At nine years old, Gemao began playing competitive basketball. Three years later, he competed in the Palarong Pambansa, where they won a silver medal. During this time, he also played for Corpus Christi School in Cagayan de Oro, leading them to a championship in the 2018 SBP-Passerelle Mindanao Regional Finals.

== High school career ==
While he was in Manila for a Jr. NBA camp, Gemao was recruited by National University-Nazareth School (NUNS), who were led by coach Goldwin Monteverde at the time. He was among the last NUNS players to be coached by Monteverde, as Monteverde left NUNS to coach the UP Fighting Maroons.

Gemao then enrolled at the Colegio de San Juan de Letran to play for the Letran Squires of the NCAA's junior division. The Squires were led by first-year head coach Allen Ricardo, who recruited him on the advice of Tom Chua, an assistant of Monteverde and a former high school teammate. In 2023, coming off a stint with the Philippines men's national under-16 team, he made his NCAA juniors debut with 15 points, six rebounds, four assists, three steals, and one block in a win over the San Sebastian Staglets. He then scored a career-high 35 points in a win over the Lyceum Junior Pirates, the most points scored in the NCAA that season. He then went on to lead the Squires to their first NCAA title in 22 years, averaging 17.5 points, 9.5 rebounds, and 3.5 assists as their Finals MVP while also making the Mythical Team with averages of 18.5 points, 6.9 boards, and 2.8 assists for the season. The NBTC ranked him as the 4th-best high school player in the country. Later that year, he was invited to the Basketball Without Borders (BWB) Asia camp.

Initially, Gemao committed to finish his senior high school years with Letran. On September 20, 2023, he left Letran to try out for Veritas Academy National Prep, a Nike Elite high school in California. He played there for his junior year, making the team's regular rotation. In 2024, he was invited to the BWB Global Camp. He then briefly returned to the Philippines to play for Fil-Nation Select in the 2024 NBTC Finals. Teaming up with Terrence Hill Jr., he led them to their first NBTC title.

Gemao then spent his last two years of high school with Royal Crown Academic School. In his Grade 12 season, he led the team to a 19–2 regular-season record and earned All-OSBA Second Team honors.
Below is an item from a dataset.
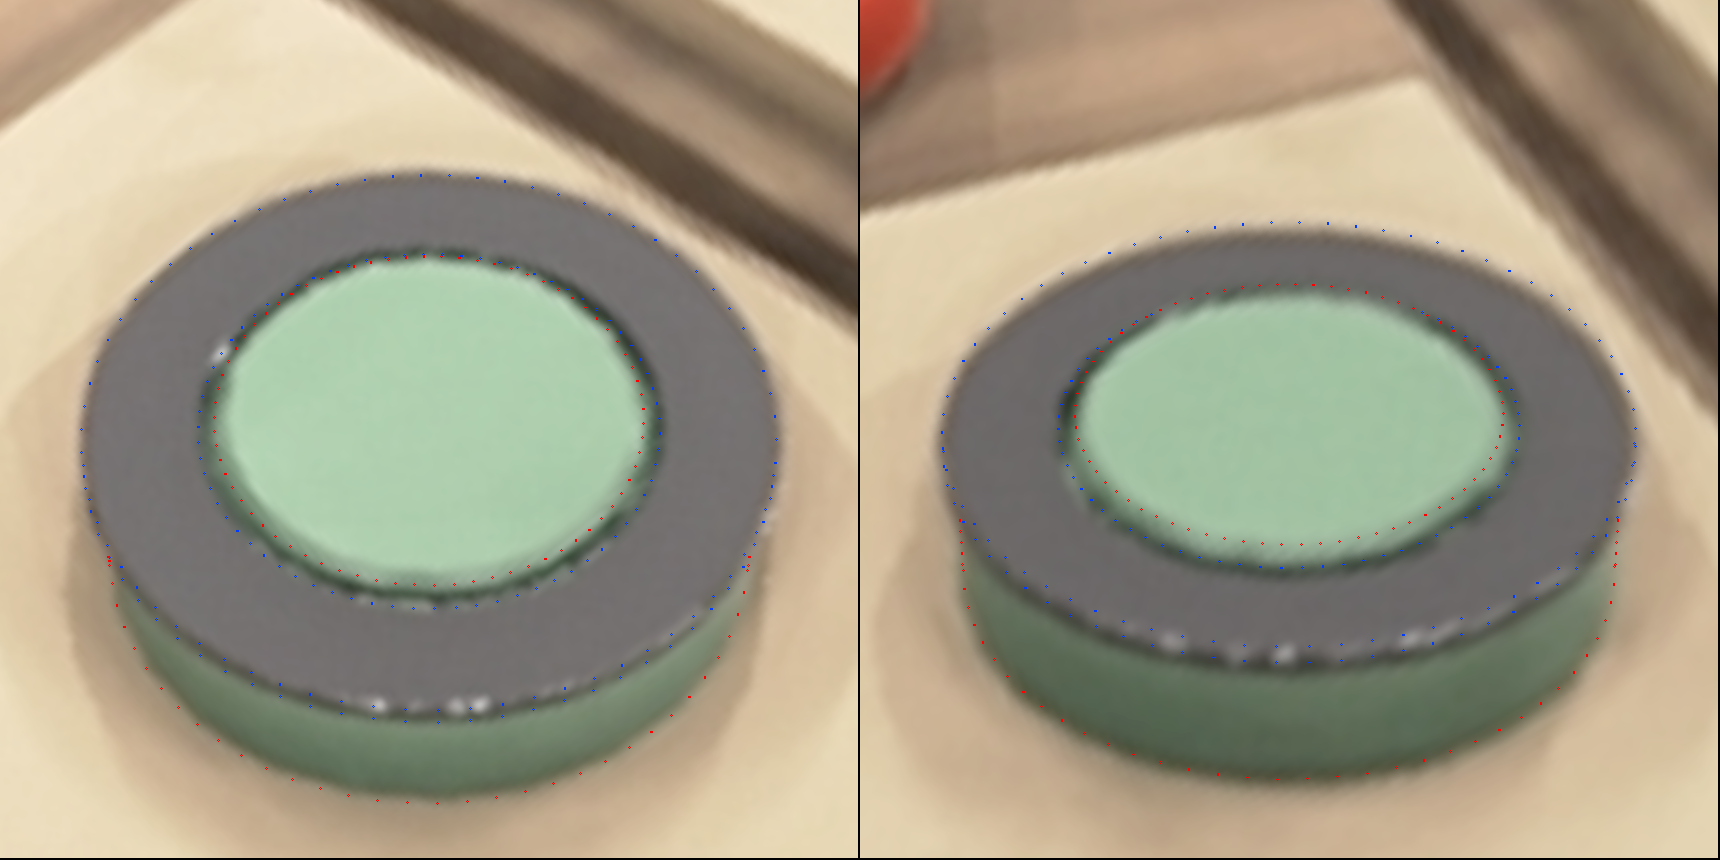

In 2026, Gemao was invited to the Adidas Nations Tokyo Under-19 Special Camp.

On May 8, 2026, Gemao received an offer from Penn State, which he accepted.

== National team career ==
In 2022, Gemao was named to the Philippines men's national under-16 team for the 2022 FIBA U16 Asian Championship. At 15 years old, he was the team's youngest member. In 2024, he played for the Philippine under-18 team in the 2024 FIBA U18 Asia Cup SEABA qualifiers as they swept the tournament. Although they qualified for the FIBA U18 Asia Cup, he was not able to play due to a metacarpal fracture.